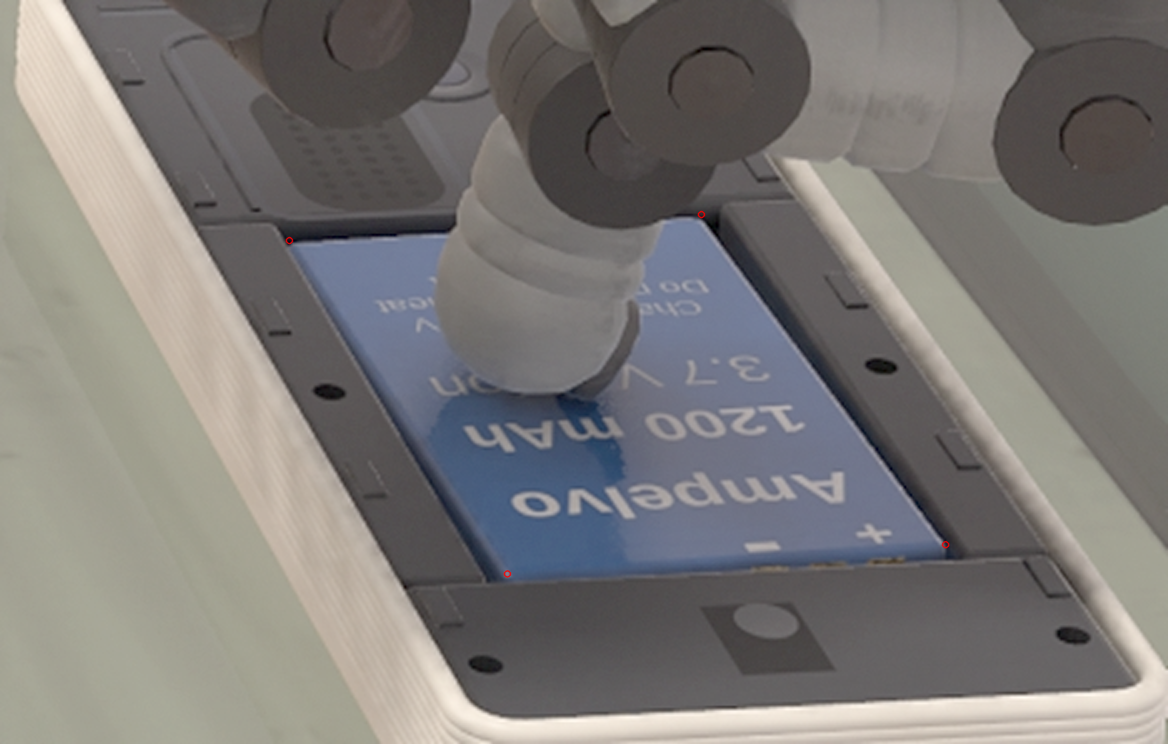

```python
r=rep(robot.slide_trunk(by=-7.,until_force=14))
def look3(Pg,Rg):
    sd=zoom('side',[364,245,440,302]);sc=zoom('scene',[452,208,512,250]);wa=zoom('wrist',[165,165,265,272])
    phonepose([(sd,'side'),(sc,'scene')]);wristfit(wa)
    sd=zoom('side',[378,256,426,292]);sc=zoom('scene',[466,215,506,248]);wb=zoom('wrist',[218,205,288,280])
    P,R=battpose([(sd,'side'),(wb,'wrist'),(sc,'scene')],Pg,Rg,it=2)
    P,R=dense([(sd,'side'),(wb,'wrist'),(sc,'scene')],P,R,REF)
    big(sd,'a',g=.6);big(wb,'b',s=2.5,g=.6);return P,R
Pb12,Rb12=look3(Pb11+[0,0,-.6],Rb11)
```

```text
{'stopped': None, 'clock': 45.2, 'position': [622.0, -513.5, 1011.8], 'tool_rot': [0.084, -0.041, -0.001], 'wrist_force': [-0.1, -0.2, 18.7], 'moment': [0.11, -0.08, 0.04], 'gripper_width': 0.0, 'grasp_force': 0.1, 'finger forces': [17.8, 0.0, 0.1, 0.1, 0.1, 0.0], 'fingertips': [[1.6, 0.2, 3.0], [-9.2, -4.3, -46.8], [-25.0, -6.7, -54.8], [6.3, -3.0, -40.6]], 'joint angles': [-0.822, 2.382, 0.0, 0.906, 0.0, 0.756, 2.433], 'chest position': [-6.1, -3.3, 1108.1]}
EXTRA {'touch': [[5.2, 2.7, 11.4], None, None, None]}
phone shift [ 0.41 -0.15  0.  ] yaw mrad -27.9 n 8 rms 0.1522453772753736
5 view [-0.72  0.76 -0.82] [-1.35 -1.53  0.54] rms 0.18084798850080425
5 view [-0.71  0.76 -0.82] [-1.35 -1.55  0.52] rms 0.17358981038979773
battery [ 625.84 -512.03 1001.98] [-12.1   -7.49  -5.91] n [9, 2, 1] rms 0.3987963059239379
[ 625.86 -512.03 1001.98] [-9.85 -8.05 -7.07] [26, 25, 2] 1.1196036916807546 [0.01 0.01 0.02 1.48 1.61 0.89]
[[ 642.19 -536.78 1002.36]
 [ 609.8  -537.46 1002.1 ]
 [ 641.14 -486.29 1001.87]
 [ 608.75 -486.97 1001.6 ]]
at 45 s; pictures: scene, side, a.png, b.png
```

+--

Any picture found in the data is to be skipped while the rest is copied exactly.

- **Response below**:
```python
r=rep(robot.slide_trunk(by=-7.,until_force=14))
def look3(Pg,Rg):
    sd=zoom('side',[364,245,440,302]);sc=zoom('scene',[452,208,512,250]);wa=zoom('wrist',[165,165,265,272])
    phonepose([(sd,'side'),(sc,'scene')]);wristfit(wa)
    sd=zoom('side',[378,256,426,292]);sc=zoom('scene',[466,215,506,248]);wb=zoom('wrist',[218,205,288,280])
    P,R=battpose([(sd,'side'),(wb,'wrist'),(sc,'scene')],Pg,Rg,it=2)
    P,R=dense([(sd,'side'),(wb,'wrist'),(sc,'scene')],P,R,REF)
    big(sd,'a',g=.6);big(wb,'b',s=2.5,g=.6);return P,R
Pb12,Rb12=look3(Pb11+[0,0,-.6],Rb11)
```

```text
{'stopped': None, 'clock': 45.2, 'position': [622.0, -513.5, 1011.8], 'tool_rot': [0.084, -0.041, -0.001], 'wrist_force': [-0.1, -0.2, 18.7], 'moment': [0.11, -0.08, 0.04], 'gripper_width': 0.0, 'grasp_force': 0.1, 'finger forces': [17.8, 0.0, 0.1, 0.1, 0.1, 0.0], 'fingertips': [[1.6, 0.2, 3.0], [-9.2, -4.3, -46.8], [-25.0, -6.7, -54.8], [6.3, -3.0, -40.6]], 'joint angles': [-0.822, 2.382, 0.0, 0.906, 0.0, 0.756, 2.433], 'chest position': [-6.1, -3.3, 1108.1]}
EXTRA {'touch': [[5.2, 2.7, 11.4], None, None, None]}
phone shift [ 0.41 -0.15  0.  ] yaw mrad -27.9 n 8 rms 0.1522453772753736
5 view [-0.72  0.76 -0.82] [-1.35 -1.53  0.54] rms 0.18084798850080425
5 view [-0.71  0.76 -0.82] [-1.35 -1.55  0.52] rms 0.17358981038979773
battery [ 625.84 -512.03 1001.98] [-12.1   -7.49  -5.91] n [9, 2, 1] rms 0.3987963059239379
[ 625.86 -512.03 1001.98] [-9.85 -8.05 -7.07] [26, 25, 2] 1.1196036916807546 [0.01 0.01 0.02 1.48 1.61 0.89]
[[ 642.19 -536.78 1002.36]
 [ 609.8  -537.46 1002.1 ]
 [ 641.14 -486.29 1001.87]
 [ 608.75 -486.97 1001.6 ]]
at 45 s; pictures: scene, side, a.png, b.png
```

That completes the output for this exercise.